Overcooked fish is a waste of the poor creature’s life. I’ll say it again. Overcooked fish is a waste of the poor creature’s life. One more time? I get sad when I see a gorgeous fillet of salmon cooked so far past done that it’s hard to imagine what it once was. Salmon should be rare (maybe medium-rare). It just should. But it’s a fatty fish and somewhat forgiving– so many people overcook it without ever realizing what they have done. Because salmon’s fat content means even overcooked salmon can still be moist.
Less fatty fish, like cod– are indeed more difficult to cook to perfection.
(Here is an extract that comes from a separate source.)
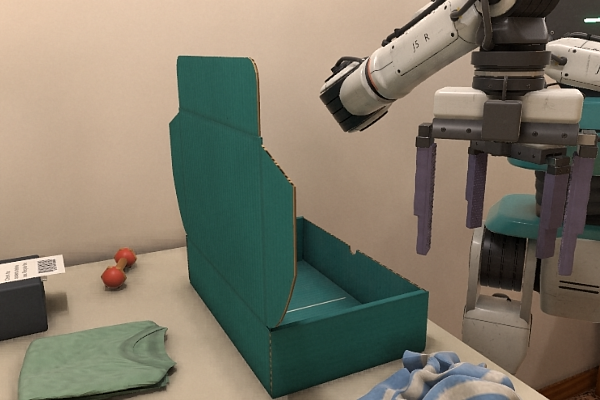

Overcooking can make them dry and inedible. As I said, a waste of the poor creature’s life. So today I want to concentrate on cooking what are usually referred to as Non-Fatty Fish.
Non-Fatty fish typically have less than a 2% fat content. These fish are often cooked by poaching, steaming or deep frying, all very “wet” and forgiving. But today I want to talk about a method that takes a bit more of your attention, pan-frying PACIFIC COD, wild-caught in Alaska– which is a Seafood Watch Best Choice. I chose to use cod as the example but the cooking method described here may be applied to other Non-Fatty fish such as: BLACK ROCKFISH, BLACK SEA BASS, BROOK RAINBOW TROUT, FLOUNDER, HADDOCK, HAKE, PACIFIC HALIBUT, PACIFIC TURBOT, PERCH, PETRALE SOLE, POLLOCK, TILAPIA, and TILEFISH. Though cooking times will vary.
I like to brine these fish first. I plan to go into great detail about brining later in the week when we discuss Wild-Caught Alaskan Halibut. I don’t have all the facts yet on halibut. In fact I am in Alaska right now as the guest of Alaska Seafood Marketing Institute learning all I can about some of the Alaskan fisheries, including halibut.
So for today I’ll just say brining non-fatty fish for about 1 hour in a simple mixture of 1/4 cup sea salt and 6 cups iced water is very helpful when dealing with recipes that require you to cook the fish at high heat. Pan-frying is an example of this.
Once the fish has brined, rinse and dry it well. Then let is rest, covered in the refrigerator at least 2 hours and up to 6 hours. From there, you’ll just need a few ingredients: lemons, salt, butter, oil and flour. The extra finely ground varieties like Wondra keep this preparation light, rather than crusty. So try them if you have them. GREG
Simple Pan-Fried Alaskan Cod serves 4 CLICK here for a printable recipe
- 16 oz cod fillet, brined then cut into 4 equal portions (available at 10th & M Seafoods or I Love Blue Sea)
- 1/4 c flour, preferably Wondra
- 1 pn each salt & pepper to taste
- 1 pn cayenne pepper, optional
- 1 T unsalted butter
- 1 T olive oil
- 1 T lemon, thinly sliced into rounds
Sprinkle the fish with a light dusting of Wondra on both sides. Season with salt, pepper and cayenne (if using).
Melt butter in a sloped-sided frying pan (to assist in turning the fish) set over medium-high heat.
When the butter gets foamy but not yet brown, add the olive oil to the pan. Let it get quite hot and shimmery then lay the fish in the pan. Cook for 1 1/2 to 2 minutes. Flip the fillets. Add the lemon slices and cook another 1 to 2 minutes. I like to use an insta-read thermometer to cook to an interior temperature of 118 degrees F. It’s helps in cooking the fish to medium-rare without overcooking. Move the fish to warm serving plates to rest. Turn the heat on the pan to high and continue to pan-fry the lemon slices, flipping them as needed until nicely colored.
That’s it. You could deglaze the pan with some white wine since you probably have a glass in your hand. It would make a nice sauce.
Serve fish warm, accompanied by pan-fried lemon slices and simply prepared vegetables or potatoes.